Me: Whoops, sorry. Is everything ok?
You: No.
*house explodes*
This is the basic interaction between this piece of the CrowdStrike software and Windows. Because the operating system didn’t know where to put this data, it panicked and restarted (hence the blue screen of death), but because this process runs every time a computer boots up, it turned into a vicious cycle. The first and primary remedy was to manually reboot each affected device in recovery mode and delete the bad channel file (which is why recovery has been so slow), but Microsoft (after suggesting “reboot up to 15 times” as a solution) released a tool that makes it slightly less manual. I kept seeing the debacle called the “Windows outage” or something to that effect—which I’m sure Microsoft PR loved—but it was fundamentally a CrowdStrike issue that manifested on Windows machines because MacOS and Linux work differently and don’t use these channel files.

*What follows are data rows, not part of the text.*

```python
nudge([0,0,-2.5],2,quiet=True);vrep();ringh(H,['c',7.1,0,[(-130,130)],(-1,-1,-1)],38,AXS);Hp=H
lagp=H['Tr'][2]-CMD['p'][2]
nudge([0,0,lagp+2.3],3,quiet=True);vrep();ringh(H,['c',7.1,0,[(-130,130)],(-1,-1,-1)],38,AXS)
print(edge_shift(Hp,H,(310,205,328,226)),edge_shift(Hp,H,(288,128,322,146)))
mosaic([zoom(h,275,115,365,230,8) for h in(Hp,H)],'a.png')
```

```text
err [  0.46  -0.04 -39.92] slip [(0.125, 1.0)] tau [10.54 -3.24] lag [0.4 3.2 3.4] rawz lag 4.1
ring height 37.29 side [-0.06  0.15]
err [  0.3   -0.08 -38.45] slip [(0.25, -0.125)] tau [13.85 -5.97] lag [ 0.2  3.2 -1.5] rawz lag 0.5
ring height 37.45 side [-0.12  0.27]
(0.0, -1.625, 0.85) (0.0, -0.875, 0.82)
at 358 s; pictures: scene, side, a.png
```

There are many theories as to how this happened, but it’s clear that CrowdStrike’s quality testing fell down. It’s possible that changes to these files (which can happen multiple times per day) were seen as not important enough to warrant thorough testing, and if that’s the case… whoops. When I was a software engineer, we had layers of testing to make sure that something like this didn’t happen. And sure, things slip through the cracks, but if your quality assurance testing doesn’t detect a bug that blue screen of deaths everything, it’s clearly broken. So don’t blame whatever poor engineer wrote the code, blame the system that let it ship.

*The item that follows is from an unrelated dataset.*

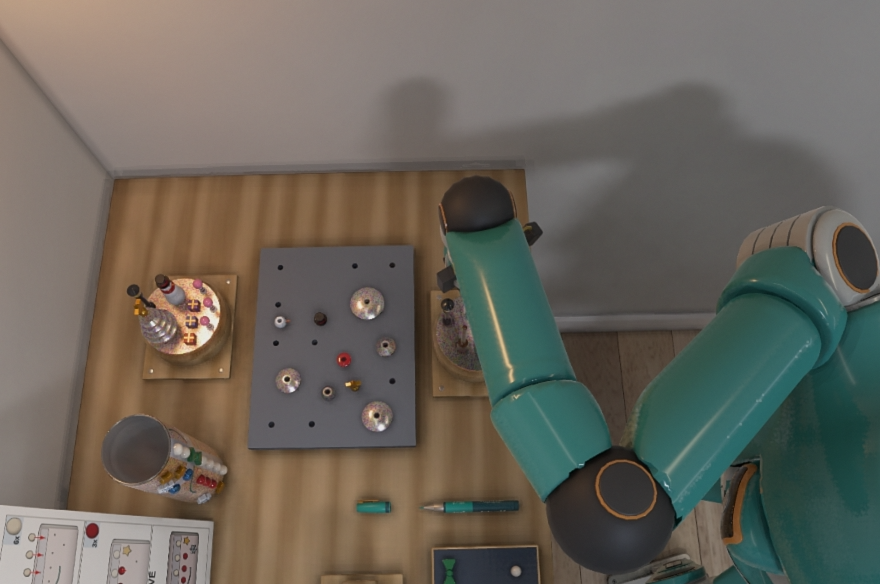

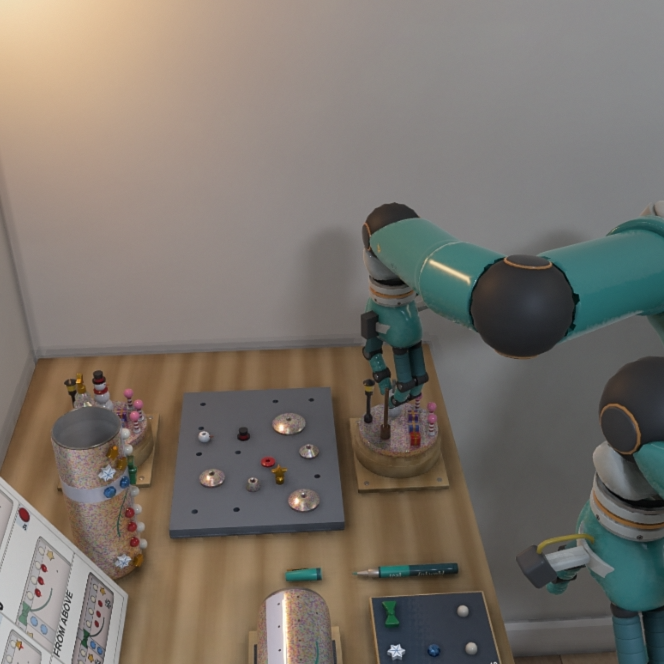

There’s also a more macro-level point here, which is that when an industry (like cybersecurity) becomes super consolidated, things like this can and will happen because you create single points of failure. Across the world, there’s a new wave of antitrust sentiment trying to spur innovation by restricting or even breaking up tech companies. People opposed to antitrust regulation usually claim that it would hinder economic efficiency. And on a day-to-day basis, maybe that’s true. But if you zoom out and include catastrophic events like this one (or the 2020 CloudFlare outage, or the 2021 Meta breakage, etc.), is that still true? If industries become more fragmented—if, instead of half of the Fortune 500 using the same cybersecurity service, they used 5-10 different ones—it may cause marginally more economic inefficiency on a day-to-day basis, but if it averts major incidents like this by shifting from single points of failure to a more distributed network, it may be worth the trade-off.
I Reckon…
that you can wake me up when September (and October and part of November) ends.